* Sees 2013 net income approaching break-even
* Sees 2013 revenues flat from 2012’s 5.4 bln euros
* Restructuring costs so far total 325 mln euros (Adds details on restructuring costs, Q2 results)
FRANKFURT, May 17 (Reuters) - Osram, the lighting business being spun off by Germany’s Siemens, expects restructuring costs to continue to weigh on its financial results this year as it slashes jobs and sells factories in a bid to improve profitability.
Net income will approach break-even in the 12 months through the end of September following a 378 million-euro ($488 million) loss a year earlier, Osram said in a presentation published on Siemens’ website on Friday.

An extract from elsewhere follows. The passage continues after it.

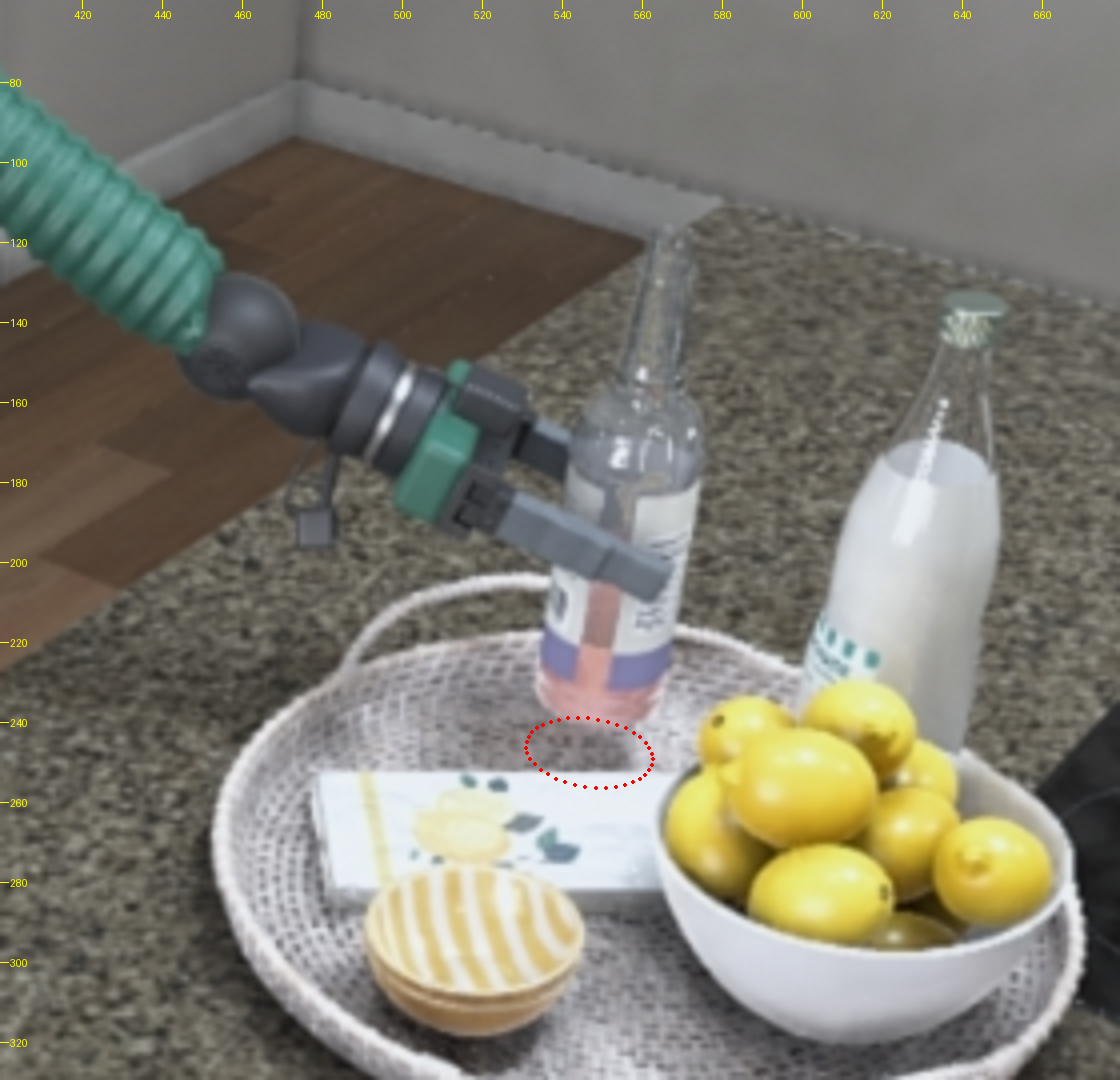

Osram, the world’s No. 2 player in the lighting industry after Philips, is in the midst of restructuring, having been slow to adjust to a shift in demand from traditional light bulbs to light-emitting diodes (LEDs).
Osram is cutting 8,000 jobs and reducing the number of factories it operates to 33 from 43 to save about 1 billion euros. So far, it has spent 325 million euros on the restructuring.
It aims to lift its margin of earnings before interest, tax and amortisation (EBITA) over sales to more than 8 percent from 2015 onwards. In its fiscal second quarter, it came to 7 percent, excluding one-off items, which was still behind the 8.4 percent margin at Philips Lighting.
Osram said on Friday it expects revenues to remain flat at about 5.4 billion euros this year as a pickup in sales in the second half of its fiscal year offsets a 1.9 percent decline in the first six months.
Siemens aims to spin off 80.5 percent of Osram, which it says is worth about 3.2 billion euros, as it seeks to focus on its most profitable businesses. The company’s shares are expected to start trading in early July.
It has already warned shareholders not to expect any dividend payment from Osram this year but said Osram aims to pay out between 30 percent and 50 percent of net profit in the longer term.